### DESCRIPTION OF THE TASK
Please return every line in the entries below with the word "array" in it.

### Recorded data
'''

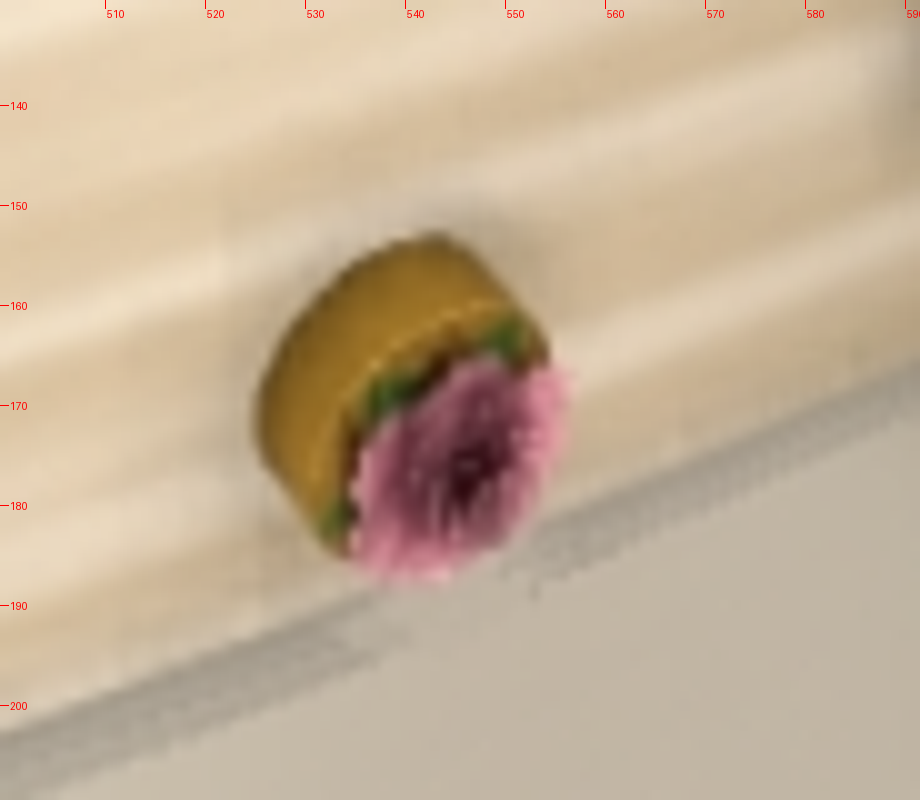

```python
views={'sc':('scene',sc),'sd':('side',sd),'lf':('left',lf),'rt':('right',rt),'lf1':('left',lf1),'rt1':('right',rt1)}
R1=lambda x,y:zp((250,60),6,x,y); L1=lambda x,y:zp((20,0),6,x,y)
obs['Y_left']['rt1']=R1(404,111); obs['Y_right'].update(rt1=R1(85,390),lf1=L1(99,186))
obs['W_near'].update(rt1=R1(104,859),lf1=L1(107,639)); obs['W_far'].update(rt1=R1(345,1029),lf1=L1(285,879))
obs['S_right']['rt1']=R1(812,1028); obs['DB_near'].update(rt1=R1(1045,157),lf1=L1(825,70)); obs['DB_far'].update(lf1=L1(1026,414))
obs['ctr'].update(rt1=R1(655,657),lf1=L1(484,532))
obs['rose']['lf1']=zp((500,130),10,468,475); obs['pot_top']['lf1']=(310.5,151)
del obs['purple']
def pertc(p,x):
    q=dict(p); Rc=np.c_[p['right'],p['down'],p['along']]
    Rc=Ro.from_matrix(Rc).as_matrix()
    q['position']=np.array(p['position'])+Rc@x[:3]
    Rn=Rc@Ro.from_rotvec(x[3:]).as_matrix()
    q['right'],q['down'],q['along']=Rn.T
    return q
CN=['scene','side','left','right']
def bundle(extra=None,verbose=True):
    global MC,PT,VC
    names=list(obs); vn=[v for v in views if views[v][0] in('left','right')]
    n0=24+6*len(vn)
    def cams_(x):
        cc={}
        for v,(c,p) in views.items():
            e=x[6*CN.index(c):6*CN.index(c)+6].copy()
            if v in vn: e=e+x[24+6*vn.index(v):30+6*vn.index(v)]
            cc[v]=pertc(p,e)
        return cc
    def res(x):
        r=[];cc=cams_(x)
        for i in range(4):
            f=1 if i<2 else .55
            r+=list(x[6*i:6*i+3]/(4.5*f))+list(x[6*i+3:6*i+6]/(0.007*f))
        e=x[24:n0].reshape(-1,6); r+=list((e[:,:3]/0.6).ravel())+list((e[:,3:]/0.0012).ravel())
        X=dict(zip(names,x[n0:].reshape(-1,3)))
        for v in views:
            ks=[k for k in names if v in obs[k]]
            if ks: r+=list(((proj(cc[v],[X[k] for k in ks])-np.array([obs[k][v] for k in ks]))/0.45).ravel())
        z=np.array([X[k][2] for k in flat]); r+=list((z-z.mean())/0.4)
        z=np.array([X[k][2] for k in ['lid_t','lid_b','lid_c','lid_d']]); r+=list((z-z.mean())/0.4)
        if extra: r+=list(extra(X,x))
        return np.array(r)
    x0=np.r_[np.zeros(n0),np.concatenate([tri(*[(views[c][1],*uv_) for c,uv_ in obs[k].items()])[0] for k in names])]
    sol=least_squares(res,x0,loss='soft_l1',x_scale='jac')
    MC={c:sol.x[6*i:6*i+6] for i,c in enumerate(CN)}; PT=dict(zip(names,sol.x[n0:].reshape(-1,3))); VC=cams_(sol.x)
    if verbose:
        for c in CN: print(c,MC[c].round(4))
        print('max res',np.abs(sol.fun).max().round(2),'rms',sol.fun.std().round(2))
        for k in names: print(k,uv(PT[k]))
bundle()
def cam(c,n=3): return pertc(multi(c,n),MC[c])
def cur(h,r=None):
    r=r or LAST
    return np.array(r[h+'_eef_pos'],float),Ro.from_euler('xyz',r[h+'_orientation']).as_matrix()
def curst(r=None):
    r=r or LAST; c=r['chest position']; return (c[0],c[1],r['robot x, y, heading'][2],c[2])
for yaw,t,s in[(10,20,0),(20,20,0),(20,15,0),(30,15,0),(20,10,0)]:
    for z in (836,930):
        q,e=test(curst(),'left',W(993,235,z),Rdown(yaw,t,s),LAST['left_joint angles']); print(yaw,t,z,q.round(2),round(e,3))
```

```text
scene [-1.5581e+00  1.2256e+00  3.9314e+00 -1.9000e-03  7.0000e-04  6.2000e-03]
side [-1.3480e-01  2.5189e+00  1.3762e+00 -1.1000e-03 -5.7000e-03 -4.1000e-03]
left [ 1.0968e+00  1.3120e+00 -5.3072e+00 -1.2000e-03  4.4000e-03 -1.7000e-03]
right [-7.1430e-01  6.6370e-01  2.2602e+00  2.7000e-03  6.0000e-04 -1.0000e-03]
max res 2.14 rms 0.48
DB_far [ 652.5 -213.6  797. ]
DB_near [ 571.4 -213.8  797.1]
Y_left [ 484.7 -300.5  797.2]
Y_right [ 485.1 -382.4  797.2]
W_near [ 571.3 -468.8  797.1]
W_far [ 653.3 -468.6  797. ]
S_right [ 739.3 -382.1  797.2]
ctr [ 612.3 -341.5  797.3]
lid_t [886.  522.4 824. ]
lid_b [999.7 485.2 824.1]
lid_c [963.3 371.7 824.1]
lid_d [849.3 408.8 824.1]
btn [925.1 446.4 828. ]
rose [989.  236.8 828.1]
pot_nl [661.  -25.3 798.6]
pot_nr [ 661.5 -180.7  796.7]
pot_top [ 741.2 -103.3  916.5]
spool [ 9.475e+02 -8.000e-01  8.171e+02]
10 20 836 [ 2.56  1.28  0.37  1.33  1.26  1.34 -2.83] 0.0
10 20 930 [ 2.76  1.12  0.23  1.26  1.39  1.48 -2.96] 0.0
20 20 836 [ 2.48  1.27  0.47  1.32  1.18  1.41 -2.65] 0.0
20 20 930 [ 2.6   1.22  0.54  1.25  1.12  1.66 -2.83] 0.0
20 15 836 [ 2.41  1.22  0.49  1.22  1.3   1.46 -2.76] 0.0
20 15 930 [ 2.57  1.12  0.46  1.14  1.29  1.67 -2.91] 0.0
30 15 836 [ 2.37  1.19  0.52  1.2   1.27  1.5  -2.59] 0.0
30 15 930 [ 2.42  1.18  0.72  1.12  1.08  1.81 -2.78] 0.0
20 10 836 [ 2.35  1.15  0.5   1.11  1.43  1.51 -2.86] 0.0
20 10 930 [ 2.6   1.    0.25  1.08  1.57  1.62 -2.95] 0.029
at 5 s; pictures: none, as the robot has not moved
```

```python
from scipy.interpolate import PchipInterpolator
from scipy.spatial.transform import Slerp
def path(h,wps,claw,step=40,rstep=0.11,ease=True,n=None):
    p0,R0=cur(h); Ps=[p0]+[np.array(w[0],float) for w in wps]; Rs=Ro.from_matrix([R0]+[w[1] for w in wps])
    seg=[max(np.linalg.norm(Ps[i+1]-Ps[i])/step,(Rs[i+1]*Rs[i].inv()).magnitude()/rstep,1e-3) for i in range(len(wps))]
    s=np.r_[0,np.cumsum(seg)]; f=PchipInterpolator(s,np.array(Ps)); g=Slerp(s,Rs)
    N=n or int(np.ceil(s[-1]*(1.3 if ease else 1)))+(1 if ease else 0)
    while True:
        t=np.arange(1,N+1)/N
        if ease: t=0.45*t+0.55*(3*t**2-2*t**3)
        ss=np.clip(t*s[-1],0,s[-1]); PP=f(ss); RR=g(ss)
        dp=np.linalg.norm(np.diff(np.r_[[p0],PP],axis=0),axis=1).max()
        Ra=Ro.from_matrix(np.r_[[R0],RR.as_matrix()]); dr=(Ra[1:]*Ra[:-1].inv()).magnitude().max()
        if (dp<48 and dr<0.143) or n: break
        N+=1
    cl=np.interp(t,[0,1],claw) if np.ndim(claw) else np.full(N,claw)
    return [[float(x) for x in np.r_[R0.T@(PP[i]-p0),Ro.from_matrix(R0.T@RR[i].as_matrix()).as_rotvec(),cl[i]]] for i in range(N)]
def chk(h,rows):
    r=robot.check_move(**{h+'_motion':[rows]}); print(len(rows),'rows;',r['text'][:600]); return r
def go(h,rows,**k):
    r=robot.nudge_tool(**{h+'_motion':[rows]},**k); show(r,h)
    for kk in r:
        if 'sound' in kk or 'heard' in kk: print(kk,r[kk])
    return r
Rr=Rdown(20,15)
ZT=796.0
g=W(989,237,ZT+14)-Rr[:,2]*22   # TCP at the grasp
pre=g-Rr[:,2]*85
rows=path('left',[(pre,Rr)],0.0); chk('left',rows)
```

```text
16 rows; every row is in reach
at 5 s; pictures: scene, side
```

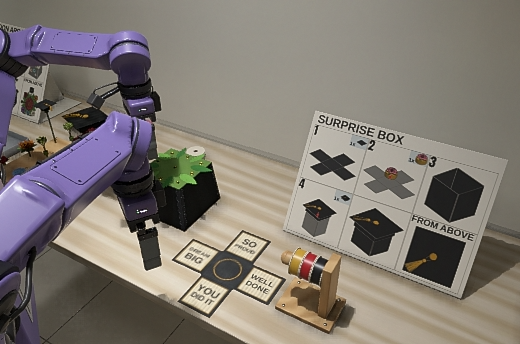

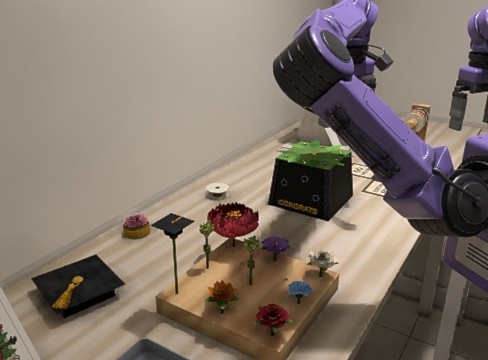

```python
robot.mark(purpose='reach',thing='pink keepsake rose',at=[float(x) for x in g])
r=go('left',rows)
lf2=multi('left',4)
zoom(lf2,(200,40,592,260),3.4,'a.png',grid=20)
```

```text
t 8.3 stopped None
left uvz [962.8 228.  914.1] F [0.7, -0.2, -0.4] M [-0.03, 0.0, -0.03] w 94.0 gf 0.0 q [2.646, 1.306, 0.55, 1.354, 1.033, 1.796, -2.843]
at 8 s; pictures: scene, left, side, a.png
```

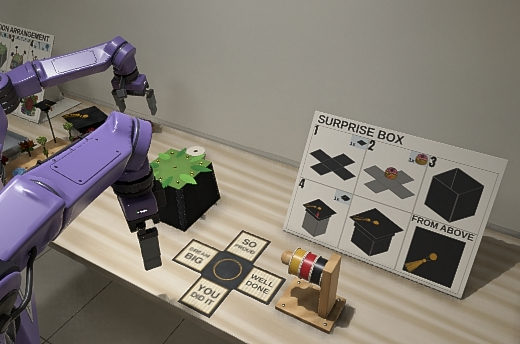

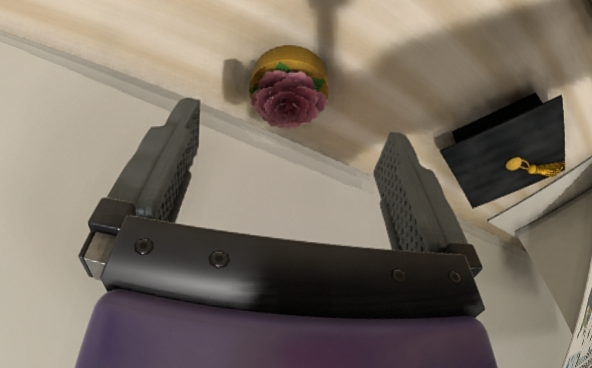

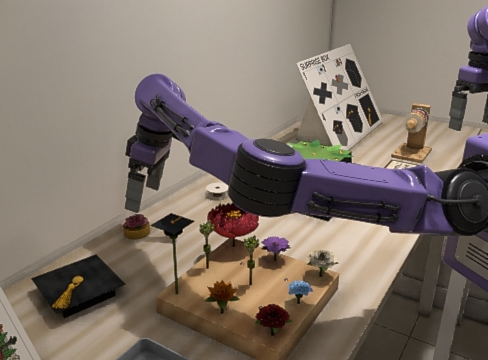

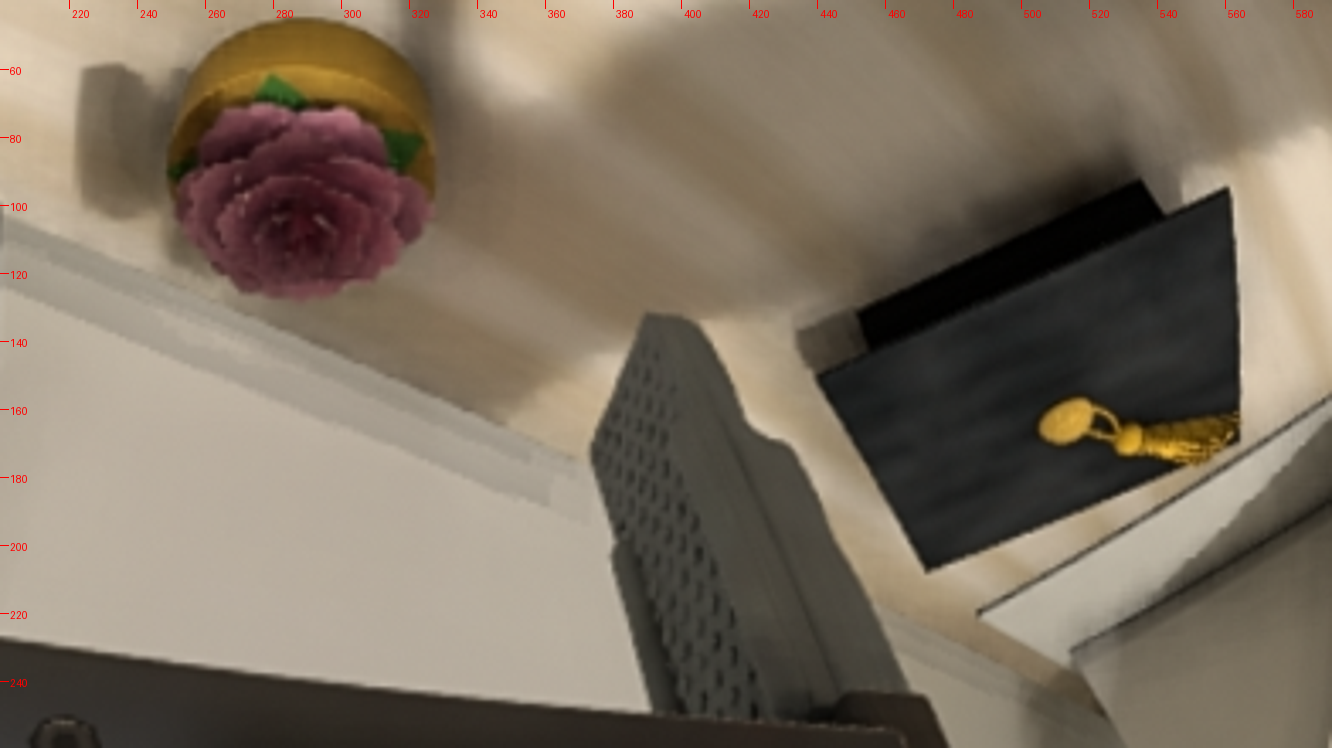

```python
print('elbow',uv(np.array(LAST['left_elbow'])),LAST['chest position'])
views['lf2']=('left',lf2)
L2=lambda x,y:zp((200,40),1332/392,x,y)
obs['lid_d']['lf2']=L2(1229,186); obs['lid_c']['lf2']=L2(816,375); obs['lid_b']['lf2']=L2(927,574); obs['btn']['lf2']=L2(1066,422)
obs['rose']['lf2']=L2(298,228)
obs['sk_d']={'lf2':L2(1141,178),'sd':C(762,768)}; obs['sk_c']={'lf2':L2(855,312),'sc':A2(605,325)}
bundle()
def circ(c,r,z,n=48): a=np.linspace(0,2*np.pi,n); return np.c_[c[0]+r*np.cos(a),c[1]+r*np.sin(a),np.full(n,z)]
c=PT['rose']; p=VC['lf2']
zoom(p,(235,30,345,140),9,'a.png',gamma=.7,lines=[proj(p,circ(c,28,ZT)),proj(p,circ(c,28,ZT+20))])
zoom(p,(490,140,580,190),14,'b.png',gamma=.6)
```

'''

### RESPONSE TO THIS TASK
    q['position']=np.array(p['position'])+Rc@x[:3]
            if ks: r+=list(((proj(cc[v],[X[k] for k in ks])-np.array([obs[k][v] for k in ks]))/0.45).ravel())
        z=np.array([X[k][2] for k in flat]); r+=list((z-z.mean())/0.4)
        z=np.array([X[k][2] for k in ['lid_t','lid_b','lid_c','lid_d']]); r+=list((z-z.mean())/0.4)
        return np.array(r)
    return np.array(r[h+'_eef_pos'],float),Ro.from_euler('xyz',r[h+'_orientation']).as_matrix()
    p0,R0=cur(h); Ps=[p0]+[np.array(w[0],float) for w in wps]; Rs=Ro.from_matrix([R0]+[w[1] for w in wps])
    s=np.r_[0,np.cumsum(seg)]; f=PchipInterpolator(s,np.array(Ps)); g=Slerp(s,Rs)
print('elbow',uv(np.array(LAST['left_elbow'])),LAST['chest position'])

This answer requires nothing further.